No fim das contas, a maior crítica ficou para a bolacha doce na bolsa da diarista. "Por que não trocar por uma fruta?", questiona a especialista.

Variedade verde, frutas como chamariz

Uma feira ou mercado no caminho entre a casa e o trabalho pode garantir uma fruta na bolsa dos mais apressados. No entanto, as diferenças entre as barraquinhas de café da manhã e as da feira de orgânicos, que dividem o espaço do Largo da Bata às quartas-feiras (quando a feira é realizada), vão além das cores. Está também no tempo de que as pessoas dispõem para se preocupar com uma alimentação saudável. Ao contrário do que acontecia na venda de café e bolo na rua, na feira de orgânicos, consumidores e vendedores não manifestavam tanta pressa.

Na barraca do agricultor Pedro Bittencourt, 27, a cor predominante vem da escarola, rúcula, alface e diversas outras folhas. O domínio monocromático do verde é um problema para o vendedor. Ele não consegue outros tons em frutas e legumes devido à sazonalidade dos produtos e pelas dificuldades inerentes ao cultivo de orgânicos em pequena escala, que ele possui em seu sítio em Juquitiba (SP). Por isso, apela para fornecedores para ter tomate, limão e mandioca na barraca. "É chamariz. Se eu tiver só folhosas, as pessoas falam, 'legal, mas cadê o abacate?'", conta.

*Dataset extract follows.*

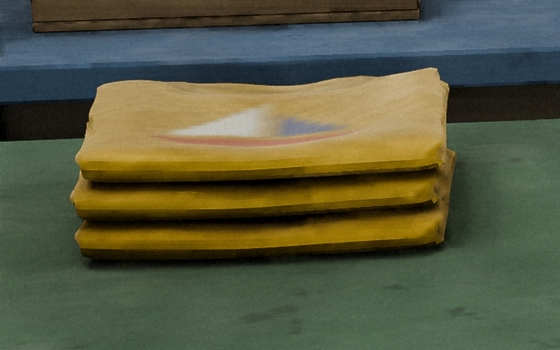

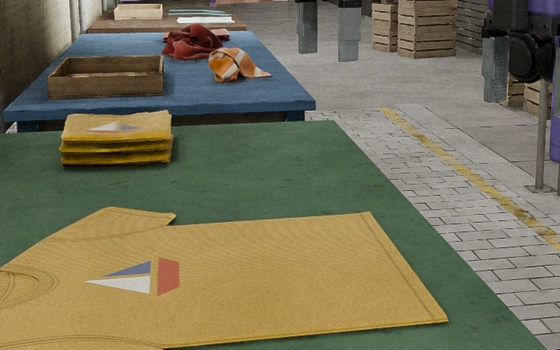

Pedro conta que a maior parte da freguesia é composta por moradores e por quem trabalha em escritórios da região. O atrativo do orgânico, para ele, está no fato de serem livres de agrotóxicos no processo de produção. Mas se a ausência de química atrai, o preço afasta. "Há os que olham o custo e preferem pagar R$ 1,00 na alface ali no mercado [do que R$ 2,00 na banca de orgânicos]. Digo que é R$ 1,00 de veneno".

A artista plástica Luciana Bórgio, 30, foi fisgada pela variedade garantida pela banca de orgânicos. Conseguiu encontrar boa parte dos itens da listinha que trazia nas mãos. "Sempre que posso, consumo orgânico. Há um mapa de feiras orgânicas na cidade. Dá para acompanhar durante a semana e ver qual compensa mais para comprar", conta ela, que mora no Butantã, bairro próximo, na zona oeste.

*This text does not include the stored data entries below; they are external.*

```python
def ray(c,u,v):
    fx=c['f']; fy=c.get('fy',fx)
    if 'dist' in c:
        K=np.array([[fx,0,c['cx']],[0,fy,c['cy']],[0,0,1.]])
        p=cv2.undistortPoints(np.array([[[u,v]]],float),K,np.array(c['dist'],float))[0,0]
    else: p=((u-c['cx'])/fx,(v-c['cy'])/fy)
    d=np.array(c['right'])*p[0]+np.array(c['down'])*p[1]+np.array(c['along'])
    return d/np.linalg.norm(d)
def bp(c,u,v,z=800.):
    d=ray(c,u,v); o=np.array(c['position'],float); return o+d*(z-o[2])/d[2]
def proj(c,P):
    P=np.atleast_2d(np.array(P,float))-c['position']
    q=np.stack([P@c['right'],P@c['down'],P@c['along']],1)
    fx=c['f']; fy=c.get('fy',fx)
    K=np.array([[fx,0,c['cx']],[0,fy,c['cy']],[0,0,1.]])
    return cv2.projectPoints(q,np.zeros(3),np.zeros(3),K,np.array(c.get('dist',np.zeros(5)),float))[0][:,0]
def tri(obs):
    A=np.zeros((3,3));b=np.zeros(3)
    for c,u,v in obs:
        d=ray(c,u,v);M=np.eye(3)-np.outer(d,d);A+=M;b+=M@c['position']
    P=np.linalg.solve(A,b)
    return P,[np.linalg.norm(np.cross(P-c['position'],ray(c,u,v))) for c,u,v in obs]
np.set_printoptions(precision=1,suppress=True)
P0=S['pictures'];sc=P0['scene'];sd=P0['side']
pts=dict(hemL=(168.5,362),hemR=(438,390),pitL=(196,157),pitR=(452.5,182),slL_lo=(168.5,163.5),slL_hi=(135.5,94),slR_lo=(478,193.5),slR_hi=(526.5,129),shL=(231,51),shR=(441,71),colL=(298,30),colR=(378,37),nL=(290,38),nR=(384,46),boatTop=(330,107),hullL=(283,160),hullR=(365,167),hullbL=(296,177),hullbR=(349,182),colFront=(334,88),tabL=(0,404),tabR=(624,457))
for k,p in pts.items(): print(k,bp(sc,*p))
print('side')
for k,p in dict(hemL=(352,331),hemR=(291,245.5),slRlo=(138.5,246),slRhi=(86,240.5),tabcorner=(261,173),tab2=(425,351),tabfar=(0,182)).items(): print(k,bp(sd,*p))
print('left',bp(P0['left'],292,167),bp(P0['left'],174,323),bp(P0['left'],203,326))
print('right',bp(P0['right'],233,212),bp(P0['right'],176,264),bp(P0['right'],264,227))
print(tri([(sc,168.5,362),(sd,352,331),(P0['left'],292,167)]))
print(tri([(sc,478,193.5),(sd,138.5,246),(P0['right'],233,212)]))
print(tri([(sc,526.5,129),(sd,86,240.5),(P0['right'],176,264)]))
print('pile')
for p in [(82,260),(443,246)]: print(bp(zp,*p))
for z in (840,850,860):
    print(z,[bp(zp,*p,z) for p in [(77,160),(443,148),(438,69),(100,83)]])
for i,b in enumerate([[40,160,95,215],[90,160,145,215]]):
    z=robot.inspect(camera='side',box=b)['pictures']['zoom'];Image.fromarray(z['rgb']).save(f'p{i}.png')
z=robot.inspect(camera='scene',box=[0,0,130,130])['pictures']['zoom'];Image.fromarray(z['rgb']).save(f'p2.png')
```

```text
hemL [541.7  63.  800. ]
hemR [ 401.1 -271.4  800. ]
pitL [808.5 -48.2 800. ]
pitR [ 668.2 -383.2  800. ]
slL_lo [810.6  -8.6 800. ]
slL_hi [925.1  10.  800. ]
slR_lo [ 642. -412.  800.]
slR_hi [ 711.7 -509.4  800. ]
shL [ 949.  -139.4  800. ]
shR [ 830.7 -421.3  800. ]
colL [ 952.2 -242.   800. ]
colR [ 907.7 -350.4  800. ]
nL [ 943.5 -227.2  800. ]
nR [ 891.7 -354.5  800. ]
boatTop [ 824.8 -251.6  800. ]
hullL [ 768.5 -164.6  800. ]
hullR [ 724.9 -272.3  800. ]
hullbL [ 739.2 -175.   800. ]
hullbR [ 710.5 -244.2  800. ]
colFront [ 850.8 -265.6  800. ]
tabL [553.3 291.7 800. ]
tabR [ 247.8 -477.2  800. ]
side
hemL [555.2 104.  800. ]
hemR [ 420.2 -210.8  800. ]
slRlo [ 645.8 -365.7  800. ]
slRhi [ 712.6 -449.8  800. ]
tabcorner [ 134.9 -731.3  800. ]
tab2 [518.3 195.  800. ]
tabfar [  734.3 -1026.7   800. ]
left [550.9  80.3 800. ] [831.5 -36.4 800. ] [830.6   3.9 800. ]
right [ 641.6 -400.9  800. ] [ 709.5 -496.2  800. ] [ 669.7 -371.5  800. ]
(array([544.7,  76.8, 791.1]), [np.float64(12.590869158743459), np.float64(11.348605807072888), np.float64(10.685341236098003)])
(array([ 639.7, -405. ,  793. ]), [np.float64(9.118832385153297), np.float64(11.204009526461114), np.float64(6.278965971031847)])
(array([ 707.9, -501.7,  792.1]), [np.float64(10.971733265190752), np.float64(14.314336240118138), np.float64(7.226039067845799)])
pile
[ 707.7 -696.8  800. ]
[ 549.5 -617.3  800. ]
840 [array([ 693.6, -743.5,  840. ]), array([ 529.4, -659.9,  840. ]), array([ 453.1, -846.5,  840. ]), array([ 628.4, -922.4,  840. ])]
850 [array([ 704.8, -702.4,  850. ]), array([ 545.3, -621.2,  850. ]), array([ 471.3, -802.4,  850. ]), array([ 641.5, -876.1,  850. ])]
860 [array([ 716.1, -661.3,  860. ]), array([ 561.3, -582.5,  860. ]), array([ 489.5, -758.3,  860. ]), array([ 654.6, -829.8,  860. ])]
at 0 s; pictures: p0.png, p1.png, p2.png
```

Para a nutricionista Andrea Forlenza, da Clínica Nutravie, o principal benefício dos hortifruti orgânicos está na ausência do “veneno”. "Já se sabe que agrotóxicos podem desencadear alergias, problemas neurológicos, psiquiátricos, disfunções hormonais e câncer", diz, acrescentando que alimentos no Brasil muitas vezes possuem nível de agrotóxicos maior que o permitido pela Anvisa (Agência Nacional de Vigilância Sanitária), além de químicos proibidos.

A preocupação com a saúde é o que motiva a professora Helena Vaz, 40, a ter todo cuidado com o que compra para comer. Ela conta que curou um problema de enxaqueca mudando a alimentação. "Quanto menos coisas industrializadas, melhor. Fiquei ainda mais disciplinada porque estou amamentando", diz ela.

Para os entusiastas do produto orgânico, o interesse pelo tipo de alimento comercializado por ali vai além do cuidado com a saúde. "Tem toda questão da proteção da natureza, da sustentabilidade, [do apoio aos] pequenos produtores", diz a artista plástica Luciana Bórgio.

Nem sempre saem satisfeitos. Contam que o preço ainda é alto para alguns produtos -- como o morango, cuja bandeja chega a R$ 15,00 -- e reclamam por não encontrar tudo o que gostariam. Mas se na banca de café da manhã a falta de variedade é justificada pelo hábito do consumidor, aqui o feirante acredita que é preciso explicar a falta de certos produtos. "Uma das tarefas do produtor orgânico é educar, ensinar que nem tudo nasce o ano todo”, defende o feirante Pedro Bittencourt.